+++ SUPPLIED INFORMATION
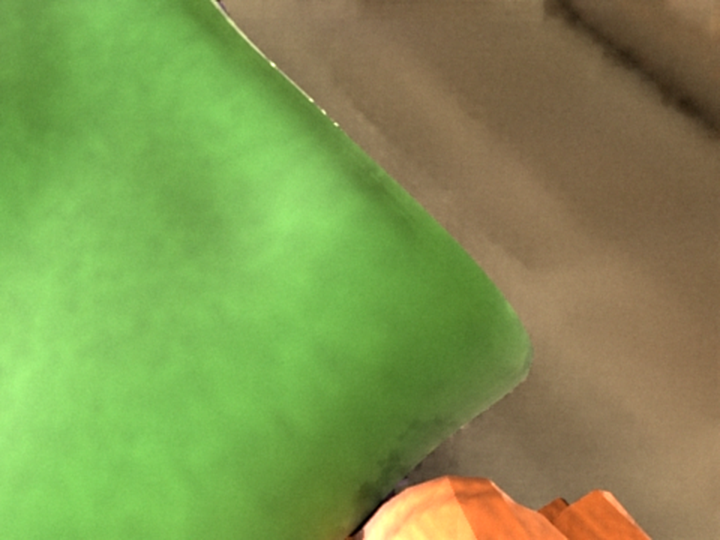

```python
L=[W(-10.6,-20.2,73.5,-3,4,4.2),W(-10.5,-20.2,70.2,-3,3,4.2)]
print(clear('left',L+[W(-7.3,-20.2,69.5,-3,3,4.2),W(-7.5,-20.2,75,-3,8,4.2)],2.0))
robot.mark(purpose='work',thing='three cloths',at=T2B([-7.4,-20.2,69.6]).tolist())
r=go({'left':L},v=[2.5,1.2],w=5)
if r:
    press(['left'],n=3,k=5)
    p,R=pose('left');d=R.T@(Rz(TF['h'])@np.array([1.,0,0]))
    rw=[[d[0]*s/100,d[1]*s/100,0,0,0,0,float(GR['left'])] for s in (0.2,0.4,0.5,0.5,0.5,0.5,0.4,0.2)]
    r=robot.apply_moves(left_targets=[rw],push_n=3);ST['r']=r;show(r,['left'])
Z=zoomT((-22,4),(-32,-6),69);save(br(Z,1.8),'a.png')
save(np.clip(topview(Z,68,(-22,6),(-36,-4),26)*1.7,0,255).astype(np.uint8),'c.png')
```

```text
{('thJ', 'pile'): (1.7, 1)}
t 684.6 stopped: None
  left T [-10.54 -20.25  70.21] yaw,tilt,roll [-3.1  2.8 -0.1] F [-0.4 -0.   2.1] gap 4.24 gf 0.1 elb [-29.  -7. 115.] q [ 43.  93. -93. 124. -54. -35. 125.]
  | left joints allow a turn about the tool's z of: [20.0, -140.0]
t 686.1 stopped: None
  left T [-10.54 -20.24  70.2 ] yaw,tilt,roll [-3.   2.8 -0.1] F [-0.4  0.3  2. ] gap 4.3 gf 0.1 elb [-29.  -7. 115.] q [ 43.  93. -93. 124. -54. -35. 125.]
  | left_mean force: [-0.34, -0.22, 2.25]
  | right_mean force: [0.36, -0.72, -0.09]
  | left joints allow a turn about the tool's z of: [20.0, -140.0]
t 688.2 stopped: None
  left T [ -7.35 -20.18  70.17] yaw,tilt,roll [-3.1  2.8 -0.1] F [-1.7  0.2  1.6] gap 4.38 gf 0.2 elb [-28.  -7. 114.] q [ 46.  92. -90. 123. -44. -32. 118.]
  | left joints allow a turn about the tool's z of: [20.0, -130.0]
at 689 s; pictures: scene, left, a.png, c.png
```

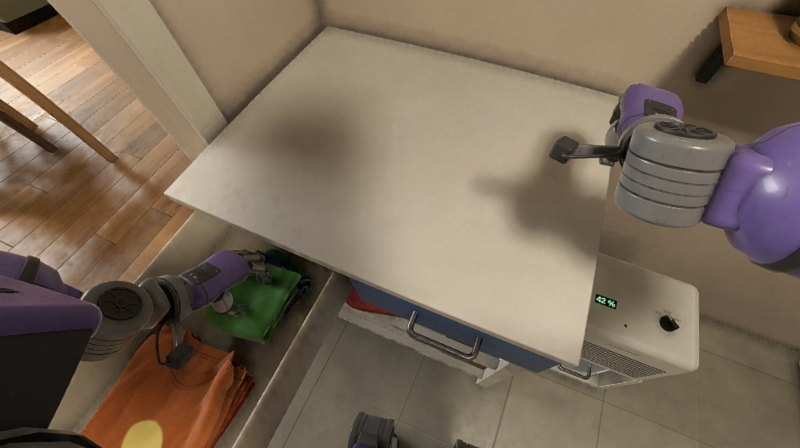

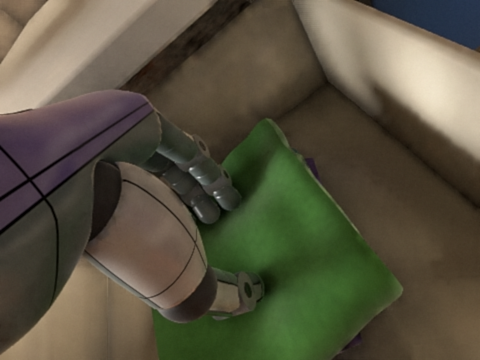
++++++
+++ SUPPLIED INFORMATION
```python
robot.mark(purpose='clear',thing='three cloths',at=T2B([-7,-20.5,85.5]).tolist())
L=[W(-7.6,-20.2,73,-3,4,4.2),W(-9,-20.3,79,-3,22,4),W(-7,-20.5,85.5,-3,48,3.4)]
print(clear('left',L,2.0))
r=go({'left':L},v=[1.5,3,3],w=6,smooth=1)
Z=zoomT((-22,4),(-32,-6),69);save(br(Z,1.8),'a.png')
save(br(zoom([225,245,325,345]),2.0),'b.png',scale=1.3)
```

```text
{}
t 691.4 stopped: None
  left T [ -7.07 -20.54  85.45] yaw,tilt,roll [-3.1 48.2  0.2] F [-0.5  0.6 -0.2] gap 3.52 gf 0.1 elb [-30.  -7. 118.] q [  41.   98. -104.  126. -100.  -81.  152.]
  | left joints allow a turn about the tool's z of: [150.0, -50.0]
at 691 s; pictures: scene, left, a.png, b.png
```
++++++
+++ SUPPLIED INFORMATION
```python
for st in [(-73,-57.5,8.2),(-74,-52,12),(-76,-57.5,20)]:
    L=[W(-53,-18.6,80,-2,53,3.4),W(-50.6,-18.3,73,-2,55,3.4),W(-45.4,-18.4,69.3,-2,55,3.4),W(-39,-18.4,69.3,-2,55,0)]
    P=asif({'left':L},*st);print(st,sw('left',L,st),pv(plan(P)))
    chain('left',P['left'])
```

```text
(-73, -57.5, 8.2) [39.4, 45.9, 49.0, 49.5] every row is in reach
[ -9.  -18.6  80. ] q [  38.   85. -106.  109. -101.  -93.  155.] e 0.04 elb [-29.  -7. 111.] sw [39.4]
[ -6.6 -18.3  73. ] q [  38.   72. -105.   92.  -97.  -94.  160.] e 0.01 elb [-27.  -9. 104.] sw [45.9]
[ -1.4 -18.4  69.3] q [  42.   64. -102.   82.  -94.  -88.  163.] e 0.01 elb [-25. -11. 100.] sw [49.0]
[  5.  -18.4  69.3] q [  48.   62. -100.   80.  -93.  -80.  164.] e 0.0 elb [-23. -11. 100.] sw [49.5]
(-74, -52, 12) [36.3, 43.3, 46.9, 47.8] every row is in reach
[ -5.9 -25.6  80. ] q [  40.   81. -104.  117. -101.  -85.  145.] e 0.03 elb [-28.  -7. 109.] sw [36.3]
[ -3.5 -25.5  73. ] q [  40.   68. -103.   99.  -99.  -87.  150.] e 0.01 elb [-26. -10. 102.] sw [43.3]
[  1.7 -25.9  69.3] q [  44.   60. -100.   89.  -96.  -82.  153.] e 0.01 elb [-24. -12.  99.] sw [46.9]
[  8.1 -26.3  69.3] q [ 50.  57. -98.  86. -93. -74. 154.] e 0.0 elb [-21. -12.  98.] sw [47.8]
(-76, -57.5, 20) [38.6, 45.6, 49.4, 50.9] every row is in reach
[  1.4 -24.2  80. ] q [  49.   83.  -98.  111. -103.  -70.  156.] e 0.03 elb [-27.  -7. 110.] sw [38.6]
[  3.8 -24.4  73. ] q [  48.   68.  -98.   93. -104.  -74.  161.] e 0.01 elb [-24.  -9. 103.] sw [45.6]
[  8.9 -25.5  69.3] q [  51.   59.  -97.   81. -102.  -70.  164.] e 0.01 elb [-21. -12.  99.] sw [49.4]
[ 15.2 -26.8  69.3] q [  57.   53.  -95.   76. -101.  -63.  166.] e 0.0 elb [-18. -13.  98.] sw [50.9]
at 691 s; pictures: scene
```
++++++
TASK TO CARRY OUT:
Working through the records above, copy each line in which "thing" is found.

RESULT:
robot.mark(purpose='work',thing='three cloths',at=T2B([-7.4,-20.2,69.6]).tolist())
robot.mark(purpose='clear',thing='three cloths',at=T2B([-7,-20.5,85.5]).tolist())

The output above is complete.